Tuesday, April 9, 2013

The Many Parts of Being a Mandala

I recently finished a painting. It took seven months to complete. Six more than my pre-motherhood self would have accepted.

After my kids were born,  I shelved my charcoals and brushes. I believed I didn't have the time to dedicate to detailed craftwork. This painting revealed to me that time to create always exists. It exists in thirty minutes one Saturday, two weeks later an hour. The in between hours are spent "creating" in other orbits - motherhood, wifery, reader, friend, food burner.

Last spring, I read a Ghanan artist's description of her sculpture. She said it represented the various pieces that make up a woman's being. The sculpture was almost six feet in height and had been cut from a debarked fallen log. The interior of the log had been hollowed out and embedded with metal plates. The rigid lines of the metal pierced the wooden silhouette forming a shape that was curvy and, simultaneously, faceted.

The artist's simple statement was penetrating. There are minutes I'm overwhelmed by the many roles I lead and, conversely, hours that I bathe pleasurably in life's meandering river. Women aren't alone in multifacetation. Men, too, are a collection of parts- the employee, the boss, the lover, the dad, the friend, the past, the present, the future. We're all a kaleidoscope of experiences and roles blending into a life.

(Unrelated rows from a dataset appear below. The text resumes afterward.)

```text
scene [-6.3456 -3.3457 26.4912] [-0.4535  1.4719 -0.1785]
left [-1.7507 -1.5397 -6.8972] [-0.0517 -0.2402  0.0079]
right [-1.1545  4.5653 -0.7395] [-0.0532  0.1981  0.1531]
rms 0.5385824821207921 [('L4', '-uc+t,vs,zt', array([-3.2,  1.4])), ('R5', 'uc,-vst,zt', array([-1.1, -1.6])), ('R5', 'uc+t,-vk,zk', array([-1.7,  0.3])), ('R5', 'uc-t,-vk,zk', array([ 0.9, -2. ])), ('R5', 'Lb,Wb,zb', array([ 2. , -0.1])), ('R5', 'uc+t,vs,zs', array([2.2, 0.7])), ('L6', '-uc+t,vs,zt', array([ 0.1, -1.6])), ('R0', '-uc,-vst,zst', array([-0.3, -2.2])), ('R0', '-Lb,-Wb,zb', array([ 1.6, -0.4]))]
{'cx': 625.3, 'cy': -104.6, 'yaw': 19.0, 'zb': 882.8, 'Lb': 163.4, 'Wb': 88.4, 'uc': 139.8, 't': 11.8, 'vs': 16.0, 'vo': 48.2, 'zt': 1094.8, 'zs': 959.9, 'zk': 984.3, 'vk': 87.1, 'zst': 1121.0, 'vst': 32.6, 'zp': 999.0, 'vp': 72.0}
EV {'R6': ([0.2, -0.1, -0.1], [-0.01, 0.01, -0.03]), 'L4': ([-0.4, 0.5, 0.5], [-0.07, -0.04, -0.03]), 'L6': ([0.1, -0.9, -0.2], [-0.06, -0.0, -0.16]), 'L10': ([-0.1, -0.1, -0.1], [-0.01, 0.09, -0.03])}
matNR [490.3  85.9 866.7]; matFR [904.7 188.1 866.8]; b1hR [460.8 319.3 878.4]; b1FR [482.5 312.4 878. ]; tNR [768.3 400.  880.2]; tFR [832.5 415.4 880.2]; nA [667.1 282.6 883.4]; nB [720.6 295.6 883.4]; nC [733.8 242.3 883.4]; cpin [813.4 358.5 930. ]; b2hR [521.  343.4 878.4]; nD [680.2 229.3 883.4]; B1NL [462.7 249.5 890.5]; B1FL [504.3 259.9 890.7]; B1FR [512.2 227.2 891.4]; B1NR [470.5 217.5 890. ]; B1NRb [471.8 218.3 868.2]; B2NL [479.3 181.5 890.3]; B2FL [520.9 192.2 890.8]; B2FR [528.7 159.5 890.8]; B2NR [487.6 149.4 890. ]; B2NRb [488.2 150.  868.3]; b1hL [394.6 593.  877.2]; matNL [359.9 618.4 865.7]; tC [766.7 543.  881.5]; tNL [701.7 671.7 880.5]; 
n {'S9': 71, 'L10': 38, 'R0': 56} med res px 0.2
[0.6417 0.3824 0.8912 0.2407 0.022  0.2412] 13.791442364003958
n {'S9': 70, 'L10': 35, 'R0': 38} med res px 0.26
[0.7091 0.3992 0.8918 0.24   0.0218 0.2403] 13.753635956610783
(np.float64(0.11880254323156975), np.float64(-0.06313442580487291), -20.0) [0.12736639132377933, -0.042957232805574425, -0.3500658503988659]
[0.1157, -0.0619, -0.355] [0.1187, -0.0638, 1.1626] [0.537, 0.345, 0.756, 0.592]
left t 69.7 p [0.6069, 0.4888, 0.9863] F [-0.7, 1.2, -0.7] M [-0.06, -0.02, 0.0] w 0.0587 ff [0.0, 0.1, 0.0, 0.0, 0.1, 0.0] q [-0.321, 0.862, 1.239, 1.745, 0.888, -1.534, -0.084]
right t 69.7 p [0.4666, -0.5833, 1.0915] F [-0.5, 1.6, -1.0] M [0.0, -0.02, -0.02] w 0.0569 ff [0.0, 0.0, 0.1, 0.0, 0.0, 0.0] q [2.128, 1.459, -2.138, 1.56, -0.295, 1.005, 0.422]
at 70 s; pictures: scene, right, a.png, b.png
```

I wanted to create my own interpretation of her words. The result is the painting above. I began by researching how to draw an image of a kaleidoscope. My "how to" searches led to images of mandalas.

Mandalas, I learned, are meditation aids.  They are intricate designs encased in a circle. The meditator focuses on the lines and shapes of the mandala, drawing herself deeper into meditation. I loved the idea of blending meditation into the image of the woman by painting a mandala in the background.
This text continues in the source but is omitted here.